Sunday Meatloaf, Corn Pudding and Potatoes















July 28, 2013

It was a cool and windy day today. After I had my corn and meatloaf mixed up I was sitting on my smoking deck with a cold one. It kept looking like rain so I dropped the north wall canvas. When I started cooking the heat from the smoker felt good.

It was fun cooking since I was trying two new recipes. When I was getting the ground chuck at my butchers I spotted some fresh kraut brats and got two of them to add. I was thinking ketchup base does not sound good but mustard and sour cream does. I used some Saucy Sows sauce for the mustard.

My wife wanted to eat at 6:00. I knew the 2 pound meatloaf would take 1 ½ hours on my Traeger at 300 deg. That gives me 325 deg. at grill level. I always do them to an IT of 160 deg. I got the meatloaf on at 4:30.

My corn pudding recipe was adapted from Katie Lee at Food & Wine. It said to bake at 350 deg. for a half hour. I figured 45 min. at 325 should do it. I had mixed it all but the shredded cheese and eggs, so I added those after I got the meatloaf on and put it in the smoker at 5:15. I nuked some baby gold potatoes for 4 min. with some butter and seasoning. I got those on the smoker at 5:25 in my wire basket.

At 6:00 the meatloaf was almost done but my corn was not. Time for plan B; I turned the smoker down to smoke mode and heated my inside oven to 400 deg. I put the corn in the oven and brought the meatloaf and potatoes in to rest. In 8 minutes the corn was nice and brown and set up.

I served it up with some bolillo rolls and my gorgonzola butter. I had made some brown gravy with a packet of Pioneer brand mix.


My wife said the meatloaf is good! I liked it too; I had the gravy over the meat and potatoes.
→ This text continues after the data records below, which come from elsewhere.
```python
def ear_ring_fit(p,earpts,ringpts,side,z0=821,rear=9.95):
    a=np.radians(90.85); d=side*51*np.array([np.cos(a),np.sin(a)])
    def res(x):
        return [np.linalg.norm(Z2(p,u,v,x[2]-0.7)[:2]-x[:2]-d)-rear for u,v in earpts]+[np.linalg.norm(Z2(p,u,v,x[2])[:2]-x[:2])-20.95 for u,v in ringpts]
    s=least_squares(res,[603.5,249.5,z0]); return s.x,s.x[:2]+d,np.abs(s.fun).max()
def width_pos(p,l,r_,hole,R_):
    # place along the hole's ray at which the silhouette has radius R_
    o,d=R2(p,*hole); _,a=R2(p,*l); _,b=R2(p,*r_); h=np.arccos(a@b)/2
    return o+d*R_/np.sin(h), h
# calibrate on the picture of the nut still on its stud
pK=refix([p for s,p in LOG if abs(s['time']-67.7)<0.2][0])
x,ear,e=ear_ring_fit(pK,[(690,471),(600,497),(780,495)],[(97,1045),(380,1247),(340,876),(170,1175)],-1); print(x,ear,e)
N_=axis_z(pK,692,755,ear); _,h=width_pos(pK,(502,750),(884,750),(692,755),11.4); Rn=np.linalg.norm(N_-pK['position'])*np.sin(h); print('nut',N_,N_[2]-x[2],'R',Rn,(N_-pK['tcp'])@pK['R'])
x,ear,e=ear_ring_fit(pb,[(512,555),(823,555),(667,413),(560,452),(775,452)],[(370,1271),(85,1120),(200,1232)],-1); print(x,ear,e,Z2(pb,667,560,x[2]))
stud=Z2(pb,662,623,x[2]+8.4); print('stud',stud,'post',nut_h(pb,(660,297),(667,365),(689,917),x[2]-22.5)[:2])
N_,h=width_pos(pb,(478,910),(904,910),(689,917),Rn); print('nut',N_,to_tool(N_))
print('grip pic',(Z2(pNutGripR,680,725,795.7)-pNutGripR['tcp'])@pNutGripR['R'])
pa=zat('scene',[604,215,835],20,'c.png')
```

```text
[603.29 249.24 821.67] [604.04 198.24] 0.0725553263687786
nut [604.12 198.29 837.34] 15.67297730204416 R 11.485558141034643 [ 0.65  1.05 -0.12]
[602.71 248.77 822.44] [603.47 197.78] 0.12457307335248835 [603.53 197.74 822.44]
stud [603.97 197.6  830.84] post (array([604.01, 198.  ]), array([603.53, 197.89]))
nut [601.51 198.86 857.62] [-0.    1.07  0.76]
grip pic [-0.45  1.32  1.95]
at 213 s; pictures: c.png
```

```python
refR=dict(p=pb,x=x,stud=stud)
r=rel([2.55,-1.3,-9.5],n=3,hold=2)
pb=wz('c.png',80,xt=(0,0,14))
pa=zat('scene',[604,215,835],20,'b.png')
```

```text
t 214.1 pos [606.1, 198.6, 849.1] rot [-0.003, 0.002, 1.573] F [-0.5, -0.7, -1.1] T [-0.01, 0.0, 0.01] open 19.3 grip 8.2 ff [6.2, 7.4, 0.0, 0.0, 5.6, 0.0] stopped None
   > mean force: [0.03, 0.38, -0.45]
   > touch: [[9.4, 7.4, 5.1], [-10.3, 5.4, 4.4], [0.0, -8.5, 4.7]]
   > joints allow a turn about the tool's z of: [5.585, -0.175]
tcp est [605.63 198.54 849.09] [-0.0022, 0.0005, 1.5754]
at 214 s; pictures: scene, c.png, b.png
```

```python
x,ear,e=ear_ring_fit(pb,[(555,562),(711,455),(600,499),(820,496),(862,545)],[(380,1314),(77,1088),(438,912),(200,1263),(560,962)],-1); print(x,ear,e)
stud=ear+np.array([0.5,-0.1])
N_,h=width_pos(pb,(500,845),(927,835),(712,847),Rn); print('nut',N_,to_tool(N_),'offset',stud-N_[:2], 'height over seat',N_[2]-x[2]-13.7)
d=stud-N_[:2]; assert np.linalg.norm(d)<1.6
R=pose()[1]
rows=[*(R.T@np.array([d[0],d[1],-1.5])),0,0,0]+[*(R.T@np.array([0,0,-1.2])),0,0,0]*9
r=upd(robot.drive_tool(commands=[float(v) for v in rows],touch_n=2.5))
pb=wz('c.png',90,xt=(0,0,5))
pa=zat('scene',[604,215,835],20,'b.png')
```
We were just done eating and our daughter in law came in. I said there is food if you’re hungry, she took a sample of the meatloaf and said that’s good. When she sat down that veggie girl had a big slice of the meatloaf on her plate! The meatloaf recipe is a keeper for me.

Printable Meatloaf Recipe

Corn simmering in 2 cups milk and 1/2 cup cream for 10 minutes














Corn removed to cool and 1 stick of butter added, then cooled














Medium onion sauteed for 8 minutes














Corn, onions and 1/2 cup cornmeal added then in the fridge


Meat loaf ingredients














Ready to mix up














Ready for the smoker














Corn mix at room temp, 6 egg yokes and 1/2 cup cheddar added














6 egg whites beaten and folded into the corn mix














All in the smoker














Meatloaf resting














Corn is done














A lot of pics but had to include one of The Third Shift













Sunday, July 28, 2013

Bacon BLT's and Stuffed Portobellas















July 27, 2013

Sandman had given me ½ pound of his buckboard bacon and I had a fresh tomato from my garden to make BLT’s for supper. Sandman is a fellow member of Lets Talk BBQ.

This AM I went to Sutters little red barn and bought two baker’s dozen ears of bi-color corn to do up and freeze. It is picked fresh daily and you can tell it when you husk it out. The ears break easily from any stem left on. I saved out 4 ears for some corn pudding and did the rest on my gas cooker outside; 4.5 minutes in rapid boiling water and then in ice water to cool down. I cut it all from the cob and my wife bagged it up. We got 6 one pound bags to vacuum seal and freeze.

After I got all cleaned up from doing the corn I had about an hour rest before getting supper ready. I must have been tired; I didn’t get any pics of the bacon and stuffed Portobellas on the smoker.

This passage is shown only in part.